その名の通り翼を生やし、空を飛ぶことが出来る能力なのだが、初めて使うだけあってコントロールに苦戦した。
結果的に、翼が背中の筋肉に直結してるからなのかわからないが、ひどい筋肉痛みたいなダメージを負った。しばらく痛みそうだ。
話を戻そう。何とか窓から入るもとい、侵入すると、暗がりの部屋の中に人間の少女を見つけた。
「………!……ええ、そうよ」
一瞬驚いた様子だったが、名前を知っていることに驚いたのか、窓から侵入したことに驚いたのかはわからない。
「アンタ………何者?どうして窓から……?」
「ドア閉められちゃって。どうにか入れないか思案していたら、たまたま窓が開いていて………」
「ひっ………!それだけの理由で窓から!?頭おかしいんじゃないの!?」
ひどい言われようだ。そこまでおかしいこと──────。
(いや、振り返ってみると割と不審者かも………)
これ以上考えるのはやめておこう。
(………?というかこのヒトどこかで………)
「………あ!!」
「な、何……!?」
「思い出した!あなた、ハルカの友だちの!」
どこかで会ったことがある気がしたが、気のせいではなかった。
初めての仕事の2日目の夜。
クレープ屋の手前で会った二人組。
その内の、髪型がショートだった子だ。
「………あ!?アンタあの時の!!」
あっちも気づいたようだ。
まさかこんなところで、こんな形で再び会うことになろうとは。
だが、一つ気になるところがある。
あの時のような、圧迫感のある鋭い眼光がなりを潜めている。
今あるのは、死にかけたような薄暗い目だった。
「あなたに用があるの」
わたしがそう言うと、理恵が怯えるように後ずさった。
……不可解だ。確かに侵入の仕方はそっくり不審者だったかもしれないが、ここまで怯えられるのは想定外だった。

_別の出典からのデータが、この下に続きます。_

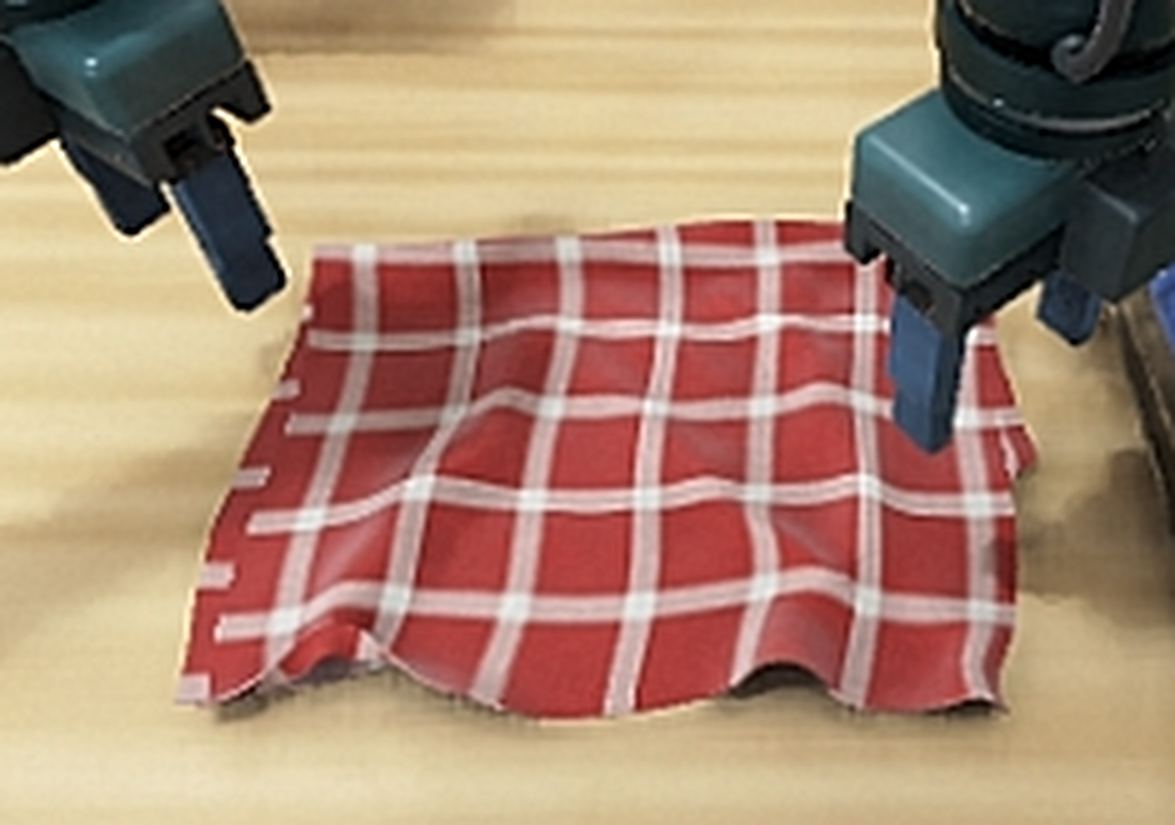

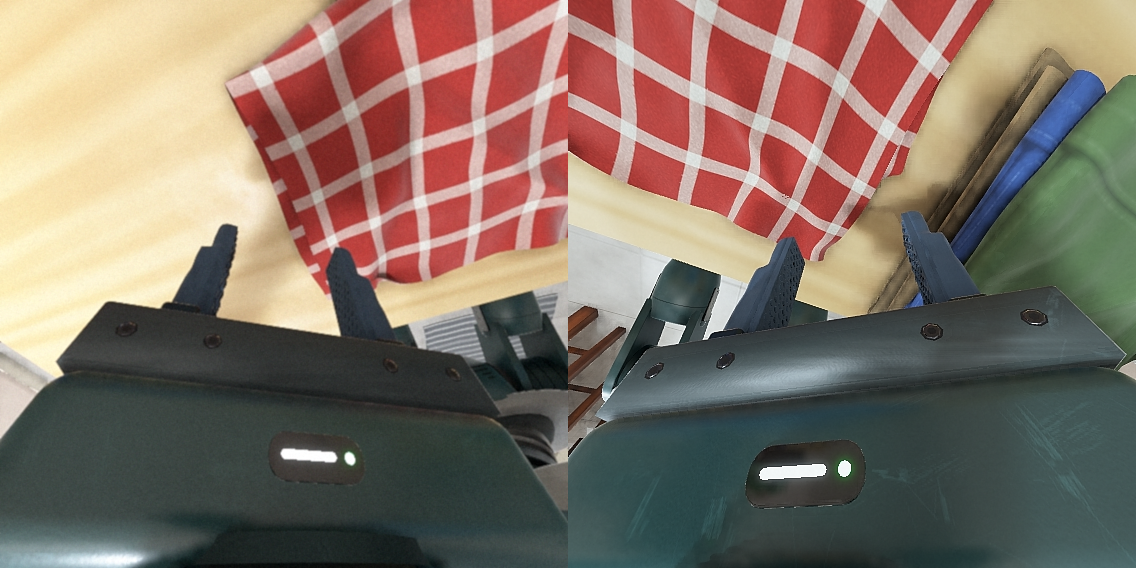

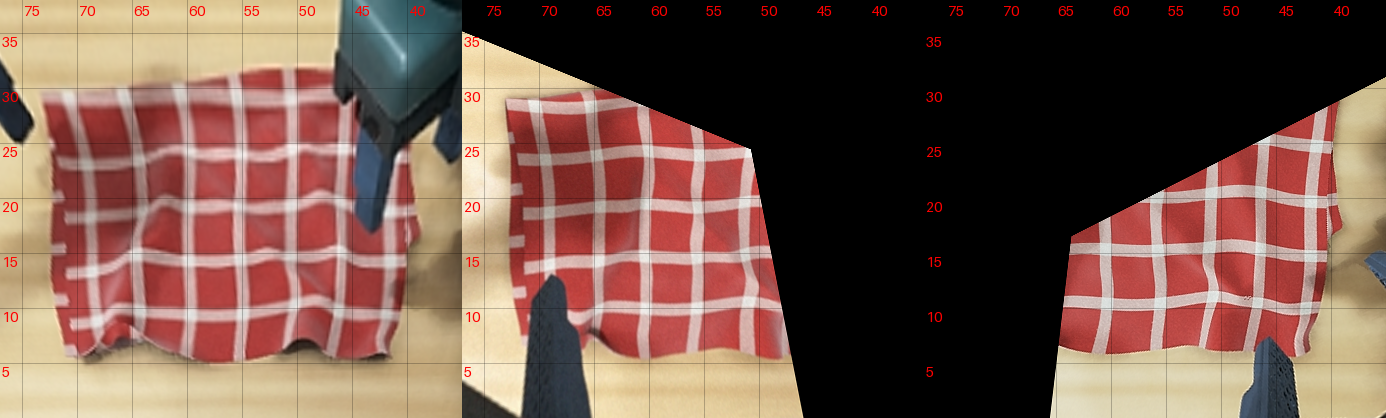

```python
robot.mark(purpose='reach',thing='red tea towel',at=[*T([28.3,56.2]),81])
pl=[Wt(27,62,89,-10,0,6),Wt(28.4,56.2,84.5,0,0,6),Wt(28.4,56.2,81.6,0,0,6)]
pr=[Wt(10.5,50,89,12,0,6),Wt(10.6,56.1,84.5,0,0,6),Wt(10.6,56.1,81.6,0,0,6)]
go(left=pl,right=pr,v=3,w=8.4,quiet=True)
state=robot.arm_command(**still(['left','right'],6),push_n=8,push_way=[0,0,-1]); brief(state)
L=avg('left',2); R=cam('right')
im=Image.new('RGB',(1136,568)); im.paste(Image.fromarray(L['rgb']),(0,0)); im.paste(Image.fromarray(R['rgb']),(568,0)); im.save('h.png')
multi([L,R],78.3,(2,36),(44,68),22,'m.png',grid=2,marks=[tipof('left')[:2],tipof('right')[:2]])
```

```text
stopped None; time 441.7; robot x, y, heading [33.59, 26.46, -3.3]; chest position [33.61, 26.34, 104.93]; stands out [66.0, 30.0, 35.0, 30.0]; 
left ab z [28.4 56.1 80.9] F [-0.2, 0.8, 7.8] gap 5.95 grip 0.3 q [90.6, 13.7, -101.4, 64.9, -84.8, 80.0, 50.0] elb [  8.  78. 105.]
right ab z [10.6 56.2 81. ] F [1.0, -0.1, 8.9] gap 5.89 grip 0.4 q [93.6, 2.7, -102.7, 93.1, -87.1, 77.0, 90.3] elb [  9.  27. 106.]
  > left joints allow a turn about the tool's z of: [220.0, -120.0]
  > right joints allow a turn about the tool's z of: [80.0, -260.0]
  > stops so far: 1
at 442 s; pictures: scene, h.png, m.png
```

「………で?何?どうしたいワケ?遥香の仇とか言って私を殺すつもり?」
まるで強がるように理恵が言い放つ。
「いや、殺すつもりではあるけど………」
「ひっ……!」
理恵がまたもや後ずさろうとするが、不幸なことに足を滑らせて転倒した。
バタンッ!と大きな音が床全体に響き渡る。
「……痛っつ!」
「大丈夫!?」
すぐさま理恵に駆け寄る。
「ひっ………!く、来るなっ!あっちいけ!」
理恵が取り乱した様子で、拒絶しながら手を振り回す。
(………どうしよう、これ)
意思疎通は不可能なようだ。そんな風に途方に暮れていた矢先─────────、
「理恵〜下まで響いてるわよ。このままじゃ床が抜け───て、アラ?」
予想だにしなかった、第三者が現れた───────!!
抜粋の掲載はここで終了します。